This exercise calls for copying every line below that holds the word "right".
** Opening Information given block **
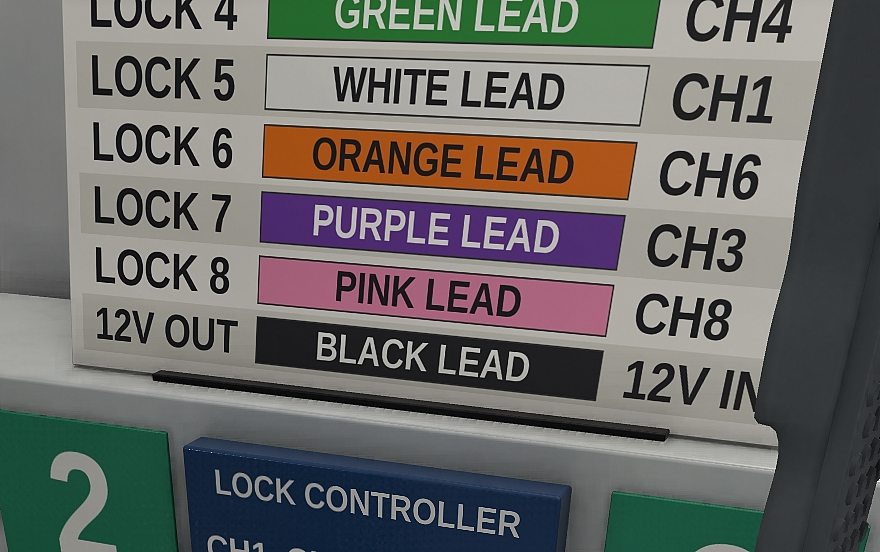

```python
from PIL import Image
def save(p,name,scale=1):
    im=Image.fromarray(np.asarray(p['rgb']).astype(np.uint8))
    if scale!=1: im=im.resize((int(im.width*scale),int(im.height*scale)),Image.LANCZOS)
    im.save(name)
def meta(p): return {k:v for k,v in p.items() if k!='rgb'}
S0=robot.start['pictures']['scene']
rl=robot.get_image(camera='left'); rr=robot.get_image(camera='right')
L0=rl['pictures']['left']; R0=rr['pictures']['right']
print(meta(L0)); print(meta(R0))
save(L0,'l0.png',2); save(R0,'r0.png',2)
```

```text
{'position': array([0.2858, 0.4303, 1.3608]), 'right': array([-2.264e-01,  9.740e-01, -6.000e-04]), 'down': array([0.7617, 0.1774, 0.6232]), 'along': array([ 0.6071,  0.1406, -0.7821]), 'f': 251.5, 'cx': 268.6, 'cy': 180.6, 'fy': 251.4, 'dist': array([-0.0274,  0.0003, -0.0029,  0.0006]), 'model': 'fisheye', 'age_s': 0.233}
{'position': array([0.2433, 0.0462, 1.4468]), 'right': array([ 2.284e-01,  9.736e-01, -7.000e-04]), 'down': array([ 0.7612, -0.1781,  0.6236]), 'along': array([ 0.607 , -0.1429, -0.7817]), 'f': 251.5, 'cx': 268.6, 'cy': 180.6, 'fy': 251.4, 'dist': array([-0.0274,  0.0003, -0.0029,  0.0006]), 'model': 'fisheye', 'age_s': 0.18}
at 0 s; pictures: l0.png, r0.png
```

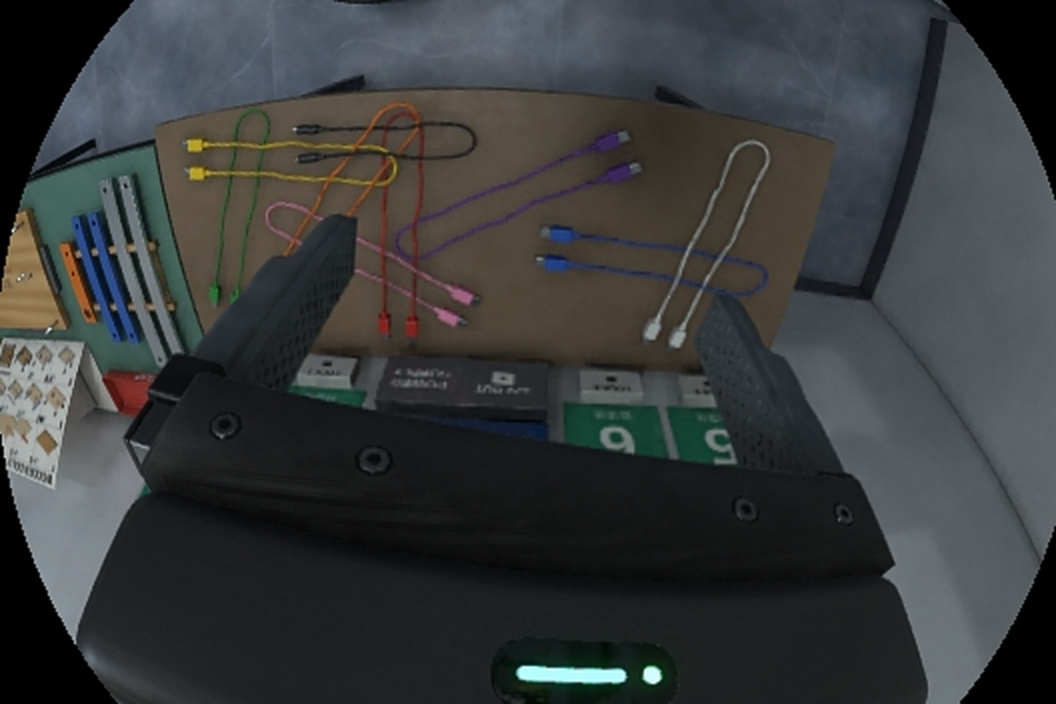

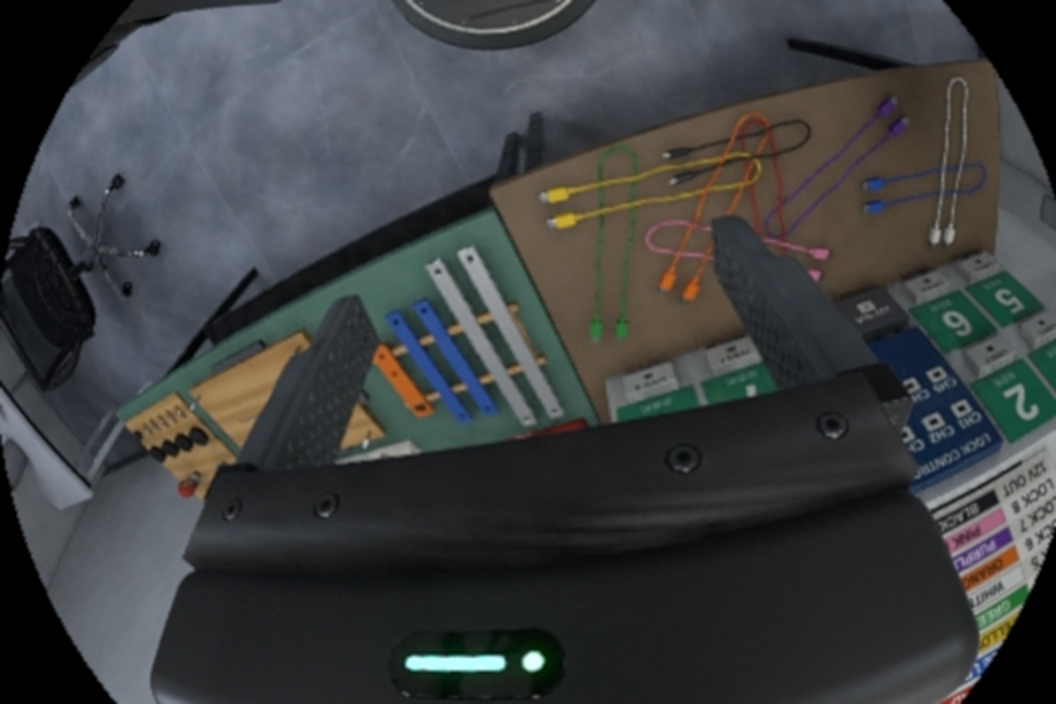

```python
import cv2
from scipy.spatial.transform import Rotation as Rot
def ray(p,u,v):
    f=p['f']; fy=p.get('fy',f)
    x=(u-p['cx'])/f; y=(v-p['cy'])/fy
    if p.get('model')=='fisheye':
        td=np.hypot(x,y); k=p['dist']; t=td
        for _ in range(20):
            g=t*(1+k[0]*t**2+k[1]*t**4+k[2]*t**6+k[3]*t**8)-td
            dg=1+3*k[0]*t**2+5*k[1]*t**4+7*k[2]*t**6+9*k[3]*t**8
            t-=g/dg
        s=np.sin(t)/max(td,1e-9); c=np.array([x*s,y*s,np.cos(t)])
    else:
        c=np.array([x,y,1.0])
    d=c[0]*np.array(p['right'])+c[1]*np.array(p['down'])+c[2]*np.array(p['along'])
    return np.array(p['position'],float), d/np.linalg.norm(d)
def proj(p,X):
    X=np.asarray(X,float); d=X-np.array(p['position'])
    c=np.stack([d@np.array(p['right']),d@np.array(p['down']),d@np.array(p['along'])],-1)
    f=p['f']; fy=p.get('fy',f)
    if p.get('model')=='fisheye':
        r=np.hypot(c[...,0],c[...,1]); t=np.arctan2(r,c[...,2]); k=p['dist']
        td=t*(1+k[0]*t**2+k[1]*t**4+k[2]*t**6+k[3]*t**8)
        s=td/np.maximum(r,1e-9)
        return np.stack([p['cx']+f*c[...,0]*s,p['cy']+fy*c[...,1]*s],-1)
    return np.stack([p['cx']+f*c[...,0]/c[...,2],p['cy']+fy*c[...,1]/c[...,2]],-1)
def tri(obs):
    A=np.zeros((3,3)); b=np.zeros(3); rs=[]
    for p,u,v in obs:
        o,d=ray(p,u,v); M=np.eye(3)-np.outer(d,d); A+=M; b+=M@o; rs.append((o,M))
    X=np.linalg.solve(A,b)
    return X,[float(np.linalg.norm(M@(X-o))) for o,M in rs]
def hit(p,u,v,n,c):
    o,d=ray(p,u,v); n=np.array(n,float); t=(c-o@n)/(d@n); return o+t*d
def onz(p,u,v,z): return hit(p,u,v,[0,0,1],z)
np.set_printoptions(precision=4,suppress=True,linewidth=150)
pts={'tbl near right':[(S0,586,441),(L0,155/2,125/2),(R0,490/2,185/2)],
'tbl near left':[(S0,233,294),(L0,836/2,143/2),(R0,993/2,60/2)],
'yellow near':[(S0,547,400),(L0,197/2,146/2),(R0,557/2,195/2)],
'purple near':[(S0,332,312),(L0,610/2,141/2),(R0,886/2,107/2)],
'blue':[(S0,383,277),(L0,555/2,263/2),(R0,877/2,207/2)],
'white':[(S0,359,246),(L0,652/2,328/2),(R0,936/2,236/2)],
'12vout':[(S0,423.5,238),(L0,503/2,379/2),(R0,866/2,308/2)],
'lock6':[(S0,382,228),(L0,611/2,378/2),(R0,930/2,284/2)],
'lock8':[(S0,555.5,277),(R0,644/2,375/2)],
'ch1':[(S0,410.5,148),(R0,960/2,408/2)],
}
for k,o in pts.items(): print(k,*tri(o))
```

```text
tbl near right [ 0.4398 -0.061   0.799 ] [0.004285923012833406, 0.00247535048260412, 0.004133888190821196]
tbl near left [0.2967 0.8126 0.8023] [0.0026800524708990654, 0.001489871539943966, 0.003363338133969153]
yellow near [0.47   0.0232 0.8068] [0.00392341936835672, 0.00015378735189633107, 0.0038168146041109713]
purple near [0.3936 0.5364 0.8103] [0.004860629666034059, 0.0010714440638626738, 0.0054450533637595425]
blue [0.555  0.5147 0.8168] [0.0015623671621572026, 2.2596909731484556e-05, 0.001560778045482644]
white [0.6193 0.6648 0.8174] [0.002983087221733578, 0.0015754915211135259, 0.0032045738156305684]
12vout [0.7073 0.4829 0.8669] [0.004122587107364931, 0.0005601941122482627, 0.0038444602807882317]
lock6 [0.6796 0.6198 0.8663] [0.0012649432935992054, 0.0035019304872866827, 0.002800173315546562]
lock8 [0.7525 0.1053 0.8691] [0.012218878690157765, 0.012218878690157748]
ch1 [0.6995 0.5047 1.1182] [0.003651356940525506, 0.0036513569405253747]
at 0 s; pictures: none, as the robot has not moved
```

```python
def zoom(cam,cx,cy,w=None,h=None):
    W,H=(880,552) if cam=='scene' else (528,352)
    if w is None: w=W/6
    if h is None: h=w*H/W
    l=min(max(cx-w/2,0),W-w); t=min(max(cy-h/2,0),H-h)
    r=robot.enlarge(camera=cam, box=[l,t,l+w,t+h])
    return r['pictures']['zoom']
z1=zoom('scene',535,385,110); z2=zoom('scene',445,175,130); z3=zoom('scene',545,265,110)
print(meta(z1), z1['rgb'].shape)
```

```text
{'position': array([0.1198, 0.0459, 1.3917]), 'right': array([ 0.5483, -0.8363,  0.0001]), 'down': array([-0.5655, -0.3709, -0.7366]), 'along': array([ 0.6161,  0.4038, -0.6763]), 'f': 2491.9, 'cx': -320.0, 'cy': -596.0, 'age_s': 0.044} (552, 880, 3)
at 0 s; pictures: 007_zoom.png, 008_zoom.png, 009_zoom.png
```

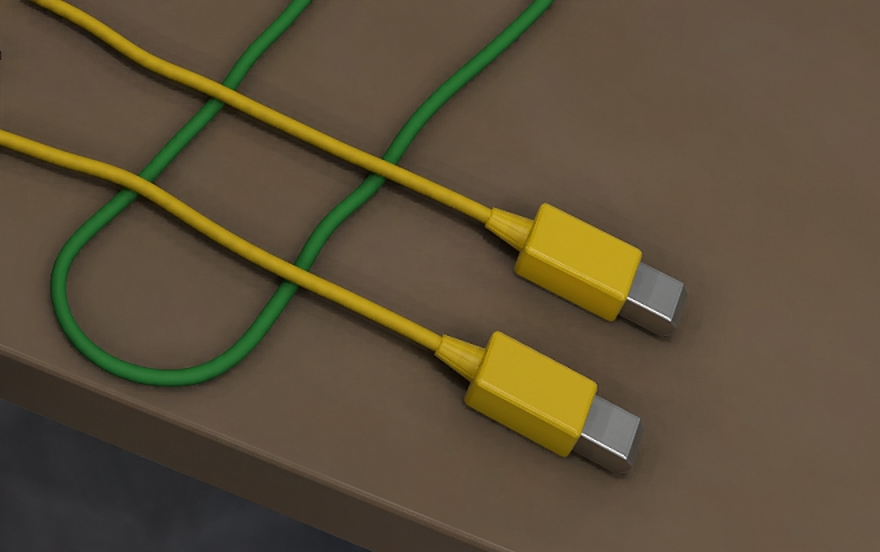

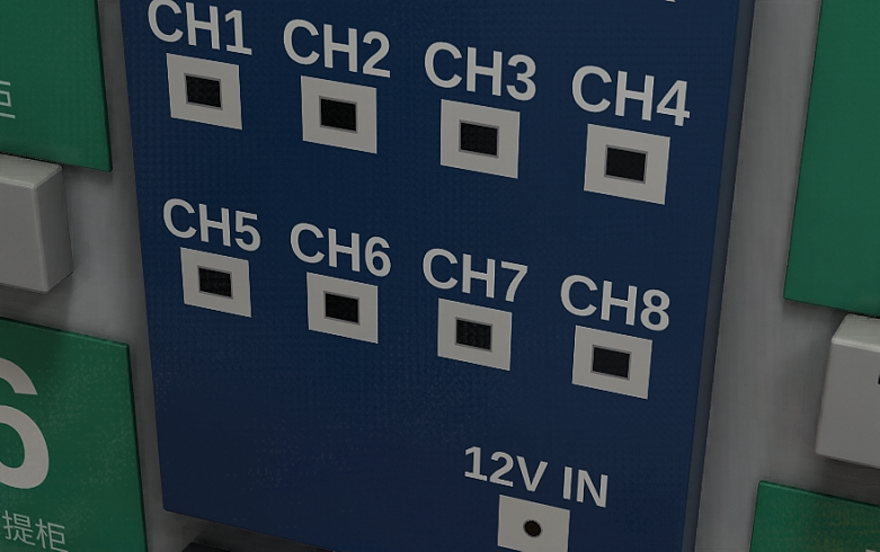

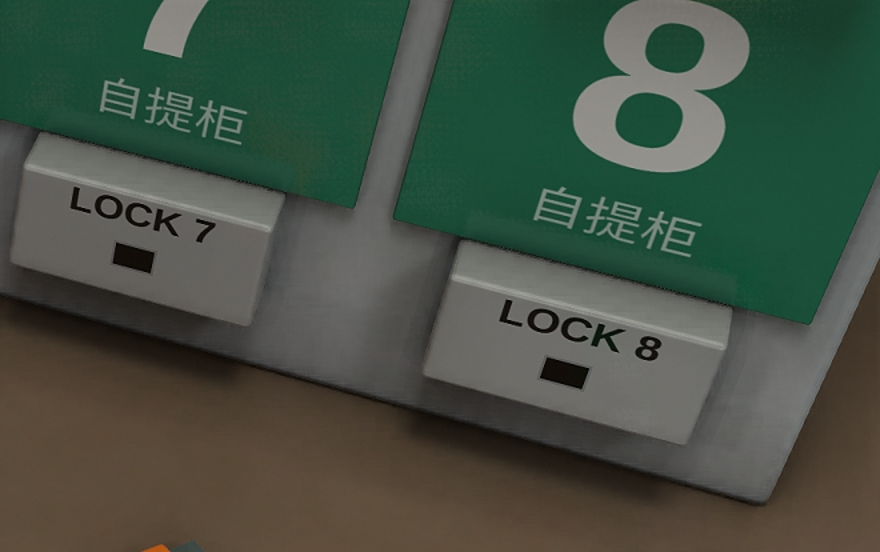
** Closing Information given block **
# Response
rl=robot.get_image(camera='left'); rr=robot.get_image(camera='right')
L0=rl['pictures']['left']; R0=rr['pictures']['right']
{'position': array([0.2858, 0.4303, 1.3608]), 'right': array([-2.264e-01,  9.740e-01, -6.000e-04]), 'down': array([0.7617, 0.1774, 0.6232]), 'along': array([ 0.6071,  0.1406, -0.7821]), 'f': 251.5, 'cx': 268.6, 'cy': 180.6, 'fy': 251.4, 'dist': array([-0.0274,  0.0003, -0.0029,  0.0006]), 'model': 'fisheye', 'age_s': 0.233}
{'position': array([0.2433, 0.0462, 1.4468]), 'right': array([ 2.284e-01,  9.736e-01, -7.000e-04]), 'down': array([ 0.7612, -0.1781,  0.6236]), 'along': array([ 0.607 , -0.1429, -0.7817]), 'f': 251.5, 'cx': 268.6, 'cy': 180.6, 'fy': 251.4, 'dist': array([-0.0274,  0.0003, -0.0029,  0.0006]), 'model': 'fisheye', 'age_s': 0.18}
    d=c[0]*np.array(p['right'])+c[1]*np.array(p['down'])+c[2]*np.array(p['along'])
    c=np.stack([d@np.array(p['right']),d@np.array(p['down']),d@np.array(p['along'])],-1)
pts={'tbl near right':[(S0,586,441),(L0,155/2,125/2),(R0,490/2,185/2)],
tbl near right [ 0.4398 -0.061   0.799 ] [0.004285923012833406, 0.00247535048260412, 0.004133888190821196]
{'position': array([0.1198, 0.0459, 1.3917]), 'right': array([ 0.5483, -0.8363,  0.0001]), 'down': array([-0.5655, -0.3709, -0.7366]), 'along': array([ 0.6161,  0.4038, -0.6763]), 'f': 2491.9, 'cx': -320.0, 'cy': -596.0, 'age_s': 0.044} (552, 880, 3)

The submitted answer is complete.